Ape, l'estremismo verde fa un'altra vittima: il mitico motocarro scappa in India
È un po’ la fine di un’epoca, un cambio generazionale che (però) di generazioni ne ha viste parecchie salire e scendere dal suo cassone posteriore; è l’ultima “vittima” del green -deal occidentale. L’Ape. L’Apecar, l’Apino: in tutte le sue varianti nominative regionali perché iconica come lei c’è d’avvero poco altro. Verde scuro, rossa o azzurro carta da zucchero: quelle tre ruote inconfondibili, il moto-furgone colp posto di guida coperto per eccellenza. Lo usano gli artigiani di mezza Italia e gli studenti non ancora maggiorenni dell’altra metà, dei piccoli (o amatoriali) contadini non ne parliamo, va al massimo a 45 chilometri all’ora (ma tanto basta) e non c’è campagna, stradina di provincia, ma anche arteria di città, che non ne abbia una parcheggiata a bordo carreggiata.
Allo stabilimento della Piaggio di Pontedera, in provincia di Pisa, dopo una storia gloriosa di 76 anni, l’Ape spegne per sempre il suo motore a due tempi. Tutto finito, stop, produzione sospesa entro la fine dell’anno (che vuol dire meno di un mese): l’unico mercato in cui, semmai, conviene ancora insistere è quello dei tuk-tuk asiatici, d’ora in poi verrà assemblata unicamente in India. Attenzione: non è una delocalizzazione, non vuol dire che Pontedera chiude i battenti e arrivederci (tra l’altro il sito della Piaggio resta aperto, anche se si concentra su altro: per esempio sul Porter city-truck, che è l’evoluzione dell’Ape ma, siamo onesti, con un nome assai meno poetico). E quella dell’indiana Baramati non è nemmeno una “new entry”, lì è dagli anni Sessanta che l’Ape viene già prodotta, sia per l’Asia e che per l’Africa.
Però è un cambio di passo. È un mondo (il nostro) che finisce. Per giunta per due ragioni altamente definite. La sicurezza da una parte e le misure green dall’altra. Nel primo caso il discorso è semplice: in Italia, come nel resto d’Europa, le normative per le vendite di auto sono sempre più stringenti. Per adeguare l’Apecar agli standard di oggi bisognerebbe, tanto per dirne una, dotarla di airbag. O di Abs. O di rilevatori radar per le distanze. Ma allora anche il prezzo lieviterebbe, e soprattutto l’eroico Apino non sarebbe più l’Apino: chi lo comprerebbe, con una tariffa base di, la buttiamo là, almeno diecimila euro? Una spesa fuori mercato.

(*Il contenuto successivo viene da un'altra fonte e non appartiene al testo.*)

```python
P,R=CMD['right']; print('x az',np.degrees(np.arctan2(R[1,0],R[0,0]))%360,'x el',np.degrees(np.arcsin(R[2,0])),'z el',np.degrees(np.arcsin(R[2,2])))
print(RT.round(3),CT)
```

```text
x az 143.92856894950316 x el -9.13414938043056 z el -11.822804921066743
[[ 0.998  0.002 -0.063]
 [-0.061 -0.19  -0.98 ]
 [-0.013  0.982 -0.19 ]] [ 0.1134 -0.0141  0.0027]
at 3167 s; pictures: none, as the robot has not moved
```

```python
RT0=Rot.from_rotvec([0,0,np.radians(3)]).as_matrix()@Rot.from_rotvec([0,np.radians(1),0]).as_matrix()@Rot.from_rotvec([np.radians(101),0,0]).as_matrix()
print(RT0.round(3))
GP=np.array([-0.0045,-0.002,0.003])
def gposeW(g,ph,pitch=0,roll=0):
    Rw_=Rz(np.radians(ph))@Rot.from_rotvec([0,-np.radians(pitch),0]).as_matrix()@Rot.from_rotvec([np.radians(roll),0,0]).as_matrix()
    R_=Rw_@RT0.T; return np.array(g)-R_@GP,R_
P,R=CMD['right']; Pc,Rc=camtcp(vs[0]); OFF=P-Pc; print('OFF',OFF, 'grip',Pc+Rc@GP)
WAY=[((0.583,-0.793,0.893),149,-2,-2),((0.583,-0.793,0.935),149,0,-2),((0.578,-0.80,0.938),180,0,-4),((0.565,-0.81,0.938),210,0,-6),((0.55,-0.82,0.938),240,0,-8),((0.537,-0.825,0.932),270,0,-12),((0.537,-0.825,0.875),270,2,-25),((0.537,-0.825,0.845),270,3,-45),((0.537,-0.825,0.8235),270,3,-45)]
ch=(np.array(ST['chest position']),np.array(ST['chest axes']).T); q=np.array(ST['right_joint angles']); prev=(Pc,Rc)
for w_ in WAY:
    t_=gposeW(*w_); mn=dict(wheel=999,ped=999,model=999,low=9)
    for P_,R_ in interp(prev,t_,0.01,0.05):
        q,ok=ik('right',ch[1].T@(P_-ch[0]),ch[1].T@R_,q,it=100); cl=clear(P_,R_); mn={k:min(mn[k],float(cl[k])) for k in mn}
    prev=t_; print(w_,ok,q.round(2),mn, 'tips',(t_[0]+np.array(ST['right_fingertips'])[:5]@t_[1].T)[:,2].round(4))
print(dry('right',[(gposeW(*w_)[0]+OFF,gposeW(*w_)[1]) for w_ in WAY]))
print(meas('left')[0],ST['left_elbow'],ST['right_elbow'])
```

Il secondo aspetto, quello eco-sostenibile, è un tantinello più articolato: dall’anno prossimo cambiano le regole per la motorizzazione. Non sarà più possibile, da noi, vendere motori a due tempi Euro 4, quelli che appunto fanno girare l’Ape sulle vie lombarde o siciliane o calabresi (differenza territoriale, per una volta, zero). Sarebbe un po’ come proporre nelle concessionarie la vecchia (altro modello mitico) Panda del 1980 o la Fiat Uno che nel 1984 era addirittura stata eletta auto dell’anno nella rassegna di Cape Canaveral, Usa. Una sorta di anacronismo. Che a ben vedere suona anche come un paradosso: 742 milioni di europei si privano dell’Ape perché è più inquinante di una macchina ibrida e nel frattempo ci scorazzano su ben 1,4 miliardi di indiani. Ma va così.
Va che Ape addio, Ape ci mancherai, Ape noi che t’abbiamo conosciuto non ti dimenticheremo facilmente. I delegati sindacali di Pontedera hanno saputo della decisione della Piaggio qualche settimana fa: «Era prevedibile», dice il segretario della Fiom di Pisa Angelo Capone, «è una scelta in qualche modo obbligata, non abbiamo preoccupazioni (per quanto riguarda l’aspetto occupazionale della faccenda, ndr): l’azienda ci ha detto che non ci saranno ripercussioni sui lavoratori. Spiace per quello che l’Ape rappresenta, comunque».
Più di due milioni di modelli venduti, in tutto il mondo, da quel lontano 1948 che ha dato il via a una storia laquale è un vanto nazionale riconosciuto praticamente ovunque. Ci sarà il Porter, adesso, che nel 2021 è stato pensato bifuel e da circa un mese ha inaugurato persino la sua versione elettrica. È un’Apecar “di lusso”, ha una ruota in più, è oggettivamente un’altra cosa. È il futuro, però: e con tutta la nostalgia, l’amarcord, i ricordi che ci abbiamo lasciato su, non si può fare altrimenti.